Moments akin to the grain elevator’s violent drone punctuate The Straight Story like chapter headings. Lightning goes off with biblical intensity. A truck scares Straight off the road, and its fading rumble lasts for more than 30 seconds after it passes. Sometimes the noise is of Straight’s making: when he leaves town, his cantankerous friends yell over the mower’s motor. When a mower fails, Straight shoots it like a lame horse; it explodes loudly into flames. In the noisiest moments, exaggerated volume routinely subverts the seeming realism.

At other times, near-silence is the emphasis. When Straight rises from the seat of his mower, we hear each creak, a sonic exoskeleton of his troubling fragility. Later, in a bar scene, we only notice someone sharpening a knife when the bartender extends his attention from Straight to include the other patron. It’s a masterful moment, when the creative opportunity of diegetic sound — not just what’s in the scene, but what’s perceived by those in the scene — is on full display. In that same sequence, Lynch appears to nod to one of his most famous scenes. The director who, in Blue Velvet, introduced the exchange, “Heineken? Fuck that shit! Pabst Blue Ribbon!” into the vernacular, here records the sound of a beer bottle being opened with delicacy befitting an ASMR session. The most telling quiet moments are the ones when Lynch captures conversations from a distance, and mikes them with a faithfulness that renders them just shy of unintelligible. If he instructed us to listen earlier, he later tags on ethical amendments about privacy.

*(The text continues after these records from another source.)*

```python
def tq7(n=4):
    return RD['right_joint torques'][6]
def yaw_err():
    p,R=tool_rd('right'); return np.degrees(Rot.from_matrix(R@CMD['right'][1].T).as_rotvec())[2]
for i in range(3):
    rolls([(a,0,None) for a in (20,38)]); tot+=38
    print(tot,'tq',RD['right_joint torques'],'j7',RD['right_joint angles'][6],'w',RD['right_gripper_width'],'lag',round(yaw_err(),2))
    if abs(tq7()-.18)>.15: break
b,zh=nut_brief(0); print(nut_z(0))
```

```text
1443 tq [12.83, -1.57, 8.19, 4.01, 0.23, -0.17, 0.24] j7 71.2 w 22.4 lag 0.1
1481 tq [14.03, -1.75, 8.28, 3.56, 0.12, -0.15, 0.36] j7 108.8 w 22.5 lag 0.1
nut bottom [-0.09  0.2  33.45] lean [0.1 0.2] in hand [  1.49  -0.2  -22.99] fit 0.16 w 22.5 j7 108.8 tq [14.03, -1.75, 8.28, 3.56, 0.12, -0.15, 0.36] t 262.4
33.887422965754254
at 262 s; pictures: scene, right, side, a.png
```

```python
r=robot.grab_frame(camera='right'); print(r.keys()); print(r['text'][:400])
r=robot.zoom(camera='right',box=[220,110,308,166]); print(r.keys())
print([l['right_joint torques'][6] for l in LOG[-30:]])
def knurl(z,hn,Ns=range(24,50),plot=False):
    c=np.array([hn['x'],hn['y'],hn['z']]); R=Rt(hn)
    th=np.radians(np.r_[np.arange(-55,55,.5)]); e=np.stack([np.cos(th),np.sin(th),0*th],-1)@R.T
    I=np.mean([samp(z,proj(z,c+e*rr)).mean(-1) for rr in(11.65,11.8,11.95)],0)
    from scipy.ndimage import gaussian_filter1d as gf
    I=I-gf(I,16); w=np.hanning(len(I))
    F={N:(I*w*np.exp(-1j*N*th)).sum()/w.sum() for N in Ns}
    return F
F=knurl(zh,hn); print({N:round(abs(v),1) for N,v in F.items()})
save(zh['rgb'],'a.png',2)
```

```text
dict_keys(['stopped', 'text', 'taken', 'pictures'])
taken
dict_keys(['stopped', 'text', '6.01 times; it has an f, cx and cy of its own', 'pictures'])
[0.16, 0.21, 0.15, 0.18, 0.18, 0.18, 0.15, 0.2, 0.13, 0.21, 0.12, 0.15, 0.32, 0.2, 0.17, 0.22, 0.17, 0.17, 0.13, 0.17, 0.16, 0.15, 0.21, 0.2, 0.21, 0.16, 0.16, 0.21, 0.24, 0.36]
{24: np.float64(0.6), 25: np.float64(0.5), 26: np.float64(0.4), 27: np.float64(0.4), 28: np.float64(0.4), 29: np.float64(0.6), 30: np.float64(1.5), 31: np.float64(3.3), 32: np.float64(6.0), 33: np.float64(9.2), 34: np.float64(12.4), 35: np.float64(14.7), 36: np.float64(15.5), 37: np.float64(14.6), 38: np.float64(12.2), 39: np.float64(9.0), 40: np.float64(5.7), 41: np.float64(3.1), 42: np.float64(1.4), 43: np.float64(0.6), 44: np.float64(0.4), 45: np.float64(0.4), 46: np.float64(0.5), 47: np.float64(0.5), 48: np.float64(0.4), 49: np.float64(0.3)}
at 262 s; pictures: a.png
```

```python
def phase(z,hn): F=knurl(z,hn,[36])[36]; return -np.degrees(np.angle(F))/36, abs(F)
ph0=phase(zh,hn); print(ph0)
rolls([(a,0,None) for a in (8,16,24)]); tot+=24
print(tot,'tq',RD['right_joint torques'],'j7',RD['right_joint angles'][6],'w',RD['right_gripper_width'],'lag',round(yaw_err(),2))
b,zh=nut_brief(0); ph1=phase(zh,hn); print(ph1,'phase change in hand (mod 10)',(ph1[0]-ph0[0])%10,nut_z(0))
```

Throughout the film, all the sounds are real (or at least Foley) until late in the narrative, when a fellow veteran tells Straight a story of his own, and then the soundtrack superimposes the sounds of war itself. There’s nothing subtle about the audio overlay, but there’s also nothing subtle about the impact of the story on the man’s life, when his fellow soldiers were killed by a passing German warplane. The man switches, tellingly, to the present tense and says, “I can see the swastika.” Past and present are simultaneous in the moment. Straight commiserates with an equally harrowing story, and again there is a noisy resonance, but its origin is more ambiguous. Quite likely it is sound from the street given meaning and purpose by Straight’s tale. That is the best sound effect of all.